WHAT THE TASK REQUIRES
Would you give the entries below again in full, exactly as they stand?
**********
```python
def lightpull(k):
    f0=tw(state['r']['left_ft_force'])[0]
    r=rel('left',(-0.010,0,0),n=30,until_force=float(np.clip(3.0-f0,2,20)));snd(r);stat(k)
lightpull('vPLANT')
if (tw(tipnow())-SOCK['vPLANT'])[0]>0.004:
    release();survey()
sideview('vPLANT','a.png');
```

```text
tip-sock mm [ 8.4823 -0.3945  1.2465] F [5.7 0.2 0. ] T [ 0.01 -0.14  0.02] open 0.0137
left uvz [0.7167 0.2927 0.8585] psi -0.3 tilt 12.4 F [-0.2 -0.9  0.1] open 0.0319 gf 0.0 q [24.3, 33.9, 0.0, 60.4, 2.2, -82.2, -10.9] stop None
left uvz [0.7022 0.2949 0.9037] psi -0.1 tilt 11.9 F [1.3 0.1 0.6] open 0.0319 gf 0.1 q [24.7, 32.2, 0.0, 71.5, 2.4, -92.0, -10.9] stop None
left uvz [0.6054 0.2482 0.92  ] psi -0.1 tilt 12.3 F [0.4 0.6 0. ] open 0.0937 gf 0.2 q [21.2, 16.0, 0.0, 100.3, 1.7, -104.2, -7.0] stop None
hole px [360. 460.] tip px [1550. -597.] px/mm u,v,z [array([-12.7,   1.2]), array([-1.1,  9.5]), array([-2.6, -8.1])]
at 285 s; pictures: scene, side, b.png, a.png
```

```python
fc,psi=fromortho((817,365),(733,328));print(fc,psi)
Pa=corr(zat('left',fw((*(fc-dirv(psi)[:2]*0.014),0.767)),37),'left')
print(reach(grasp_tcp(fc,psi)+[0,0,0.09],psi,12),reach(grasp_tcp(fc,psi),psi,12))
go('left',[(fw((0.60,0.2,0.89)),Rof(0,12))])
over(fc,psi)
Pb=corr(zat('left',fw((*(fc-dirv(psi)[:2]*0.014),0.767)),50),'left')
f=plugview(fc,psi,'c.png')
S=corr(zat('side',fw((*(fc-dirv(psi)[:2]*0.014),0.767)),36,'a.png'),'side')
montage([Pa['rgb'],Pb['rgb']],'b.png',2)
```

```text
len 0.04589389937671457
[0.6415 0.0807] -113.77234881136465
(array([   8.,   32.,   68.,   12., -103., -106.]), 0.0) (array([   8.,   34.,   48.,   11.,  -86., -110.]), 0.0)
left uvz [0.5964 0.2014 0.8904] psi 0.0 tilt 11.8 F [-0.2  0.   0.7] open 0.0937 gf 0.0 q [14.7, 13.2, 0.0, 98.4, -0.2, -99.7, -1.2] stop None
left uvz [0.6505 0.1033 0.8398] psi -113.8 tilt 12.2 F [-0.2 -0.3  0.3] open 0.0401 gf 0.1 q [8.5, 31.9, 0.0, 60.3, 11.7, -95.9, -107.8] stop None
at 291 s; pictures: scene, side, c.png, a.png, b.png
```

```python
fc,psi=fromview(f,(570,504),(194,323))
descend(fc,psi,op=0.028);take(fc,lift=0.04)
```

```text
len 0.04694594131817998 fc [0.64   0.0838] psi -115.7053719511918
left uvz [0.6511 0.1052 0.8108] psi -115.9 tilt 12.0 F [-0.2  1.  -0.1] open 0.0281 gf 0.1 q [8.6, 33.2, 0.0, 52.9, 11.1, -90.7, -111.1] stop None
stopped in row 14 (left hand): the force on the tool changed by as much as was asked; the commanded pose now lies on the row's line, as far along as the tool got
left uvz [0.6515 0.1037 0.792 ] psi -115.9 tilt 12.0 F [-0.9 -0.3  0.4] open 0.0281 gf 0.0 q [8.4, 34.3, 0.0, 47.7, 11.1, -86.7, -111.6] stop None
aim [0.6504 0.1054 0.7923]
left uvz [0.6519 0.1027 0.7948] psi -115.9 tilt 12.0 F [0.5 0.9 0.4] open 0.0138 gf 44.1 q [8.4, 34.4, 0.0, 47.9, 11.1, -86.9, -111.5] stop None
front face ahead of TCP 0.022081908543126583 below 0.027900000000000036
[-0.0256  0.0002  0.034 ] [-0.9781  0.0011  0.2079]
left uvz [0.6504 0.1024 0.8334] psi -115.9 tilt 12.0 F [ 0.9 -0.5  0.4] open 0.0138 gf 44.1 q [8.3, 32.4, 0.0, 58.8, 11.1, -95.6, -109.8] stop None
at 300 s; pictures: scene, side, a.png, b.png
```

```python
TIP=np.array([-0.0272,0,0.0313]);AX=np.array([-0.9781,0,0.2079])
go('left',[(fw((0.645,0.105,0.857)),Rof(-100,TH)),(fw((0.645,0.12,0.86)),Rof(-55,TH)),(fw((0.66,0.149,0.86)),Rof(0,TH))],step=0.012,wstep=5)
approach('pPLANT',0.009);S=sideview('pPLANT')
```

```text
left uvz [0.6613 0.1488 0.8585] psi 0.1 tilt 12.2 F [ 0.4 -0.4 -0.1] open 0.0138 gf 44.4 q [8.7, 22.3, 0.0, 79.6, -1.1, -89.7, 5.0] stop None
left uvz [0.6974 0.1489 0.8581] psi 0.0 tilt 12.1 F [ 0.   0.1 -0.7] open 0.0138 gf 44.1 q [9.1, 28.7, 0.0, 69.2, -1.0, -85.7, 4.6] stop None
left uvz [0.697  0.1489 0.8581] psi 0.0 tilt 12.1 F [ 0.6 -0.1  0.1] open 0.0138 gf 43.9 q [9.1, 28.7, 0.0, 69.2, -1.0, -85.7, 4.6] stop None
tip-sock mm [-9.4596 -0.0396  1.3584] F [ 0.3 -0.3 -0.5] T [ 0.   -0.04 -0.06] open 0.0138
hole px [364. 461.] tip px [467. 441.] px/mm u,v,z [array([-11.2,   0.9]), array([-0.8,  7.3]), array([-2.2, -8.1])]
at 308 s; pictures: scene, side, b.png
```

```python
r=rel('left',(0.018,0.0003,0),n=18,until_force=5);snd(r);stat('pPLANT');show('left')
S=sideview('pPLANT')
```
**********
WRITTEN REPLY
```python
def lightpull(k):
    f0=tw(state['r']['left_ft_force'])[0]
    r=rel('left',(-0.010,0,0),n=30,until_force=float(np.clip(3.0-f0,2,20)));snd(r);stat(k)
lightpull('vPLANT')
if (tw(tipnow())-SOCK['vPLANT'])[0]>0.004:
    release();survey()
sideview('vPLANT','a.png');
```

```text
tip-sock mm [ 8.4823 -0.3945  1.2465] F [5.7 0.2 0. ] T [ 0.01 -0.14  0.02] open 0.0137
left uvz [0.7167 0.2927 0.8585] psi -0.3 tilt 12.4 F [-0.2 -0.9  0.1] open 0.0319 gf 0.0 q [24.3, 33.9, 0.0, 60.4, 2.2, -82.2, -10.9] stop None
left uvz [0.7022 0.2949 0.9037] psi -0.1 tilt 11.9 F [1.3 0.1 0.6] open 0.0319 gf 0.1 q [24.7, 32.2, 0.0, 71.5, 2.4, -92.0, -10.9] stop None
left uvz [0.6054 0.2482 0.92  ] psi -0.1 tilt 12.3 F [0.4 0.6 0. ] open 0.0937 gf 0.2 q [21.2, 16.0, 0.0, 100.3, 1.7, -104.2, -7.0] stop None
hole px [360. 460.] tip px [1550. -597.] px/mm u,v,z [array([-12.7,   1.2]), array([-1.1,  9.5]), array([-2.6, -8.1])]
at 285 s; pictures: scene, side, b.png, a.png
```

```python
fc,psi=fromortho((817,365),(733,328));print(fc,psi)
Pa=corr(zat('left',fw((*(fc-dirv(psi)[:2]*0.014),0.767)),37),'left')
print(reach(grasp_tcp(fc,psi)+[0,0,0.09],psi,12),reach(grasp_tcp(fc,psi),psi,12))
go('left',[(fw((0.60,0.2,0.89)),Rof(0,12))])
over(fc,psi)
Pb=corr(zat('left',fw((*(fc-dirv(psi)[:2]*0.014),0.767)),50),'left')
f=plugview(fc,psi,'c.png')
S=corr(zat('side',fw((*(fc-dirv(psi)[:2]*0.014),0.767)),36,'a.png'),'side')
montage([Pa['rgb'],Pb['rgb']],'b.png',2)
```

```text
len 0.04589389937671457
[0.6415 0.0807] -113.77234881136465
(array([   8.,   32.,   68.,   12., -103., -106.]), 0.0) (array([   8.,   34.,   48.,   11.,  -86., -110.]), 0.0)
left uvz [0.5964 0.2014 0.8904] psi 0.0 tilt 11.8 F [-0.2  0.   0.7] open 0.0937 gf 0.0 q [14.7, 13.2, 0.0, 98.4, -0.2, -99.7, -1.2] stop None
left uvz [0.6505 0.1033 0.8398] psi -113.8 tilt 12.2 F [-0.2 -0.3  0.3] open 0.0401 gf 0.1 q [8.5, 31.9, 0.0, 60.3, 11.7, -95.9, -107.8] stop None
at 291 s; pictures: scene, side, c.png, a.png, b.png
```

```python
fc,psi=fromview(f,(570,504),(194,323))
descend(fc,psi,op=0.028);take(fc,lift=0.04)
```

```text
len 0.04694594131817998 fc [0.64   0.0838] psi -115.7053719511918
left uvz [0.6511 0.1052 0.8108] psi -115.9 tilt 12.0 F [-0.2  1.  -0.1] open 0.0281 gf 0.1 q [8.6, 33.2, 0.0, 52.9, 11.1, -90.7, -111.1] stop None
stopped in row 14 (left hand): the force on the tool changed by as much as was asked; the commanded pose now lies on the row's line, as far along as the tool got
left uvz [0.6515 0.1037 0.792 ] psi -115.9 tilt 12.0 F [-0.9 -0.3  0.4] open 0.0281 gf 0.0 q [8.4, 34.3, 0.0, 47.7, 11.1, -86.7, -111.6] stop None
aim [0.6504 0.1054 0.7923]
left uvz [0.6519 0.1027 0.7948] psi -115.9 tilt 12.0 F [0.5 0.9 0.4] open 0.0138 gf 44.1 q [8.4, 34.4, 0.0, 47.9, 11.1, -86.9, -111.5] stop None
front face ahead of TCP 0.022081908543126583 below 0.027900000000000036
[-0.0256  0.0002  0.034 ] [-0.9781  0.0011  0.2079]
left uvz [0.6504 0.1024 0.8334] psi -115.9 tilt 12.0 F [ 0.9 -0.5  0.4] open 0.0138 gf 44.1 q [8.3, 32.4, 0.0, 58.8, 11.1, -95.6, -109.8] stop None
at 300 s; pictures: scene, side, a.png, b.png
```

```python
TIP=np.array([-0.0272,0,0.0313]);AX=np.array([-0.9781,0,0.2079])
go('left',[(fw((0.645,0.105,0.857)),Rof(-100,TH)),(fw((0.645,0.12,0.86)),Rof(-55,TH)),(fw((0.66,0.149,0.86)),Rof(0,TH))],step=0.012,wstep=5)
approach('pPLANT',0.009);S=sideview('pPLANT')
```

```text
left uvz [0.6613 0.1488 0.8585] psi 0.1 tilt 12.2 F [ 0.4 -0.4 -0.1] open 0.0138 gf 44.4 q [8.7, 22.3, 0.0, 79.6, -1.1, -89.7, 5.0] stop None
left uvz [0.6974 0.1489 0.8581] psi 0.0 tilt 12.1 F [ 0.   0.1 -0.7] open 0.0138 gf 44.1 q [9.1, 28.7, 0.0, 69.2, -1.0, -85.7, 4.6] stop None
left uvz [0.697  0.1489 0.8581] psi 0.0 tilt 12.1 F [ 0.6 -0.1  0.1] open 0.0138 gf 43.9 q [9.1, 28.7, 0.0, 69.2, -1.0, -85.7, 4.6] stop None
tip-sock mm [-9.4596 -0.0396  1.3584] F [ 0.3 -0.3 -0.5] T [ 0.   -0.04 -0.06] open 0.0138
hole px [364. 461.] tip px [467. 441.] px/mm u,v,z [array([-11.2,   0.9]), array([-0.8,  7.3]), array([-2.2, -8.1])]
at 308 s; pictures: scene, side, b.png
```

```python
r=rel('left',(0.018,0.0003,0),n=18,until_force=5);snd(r);stat('pPLANT');show('left')
S=sideview('pPLANT')
```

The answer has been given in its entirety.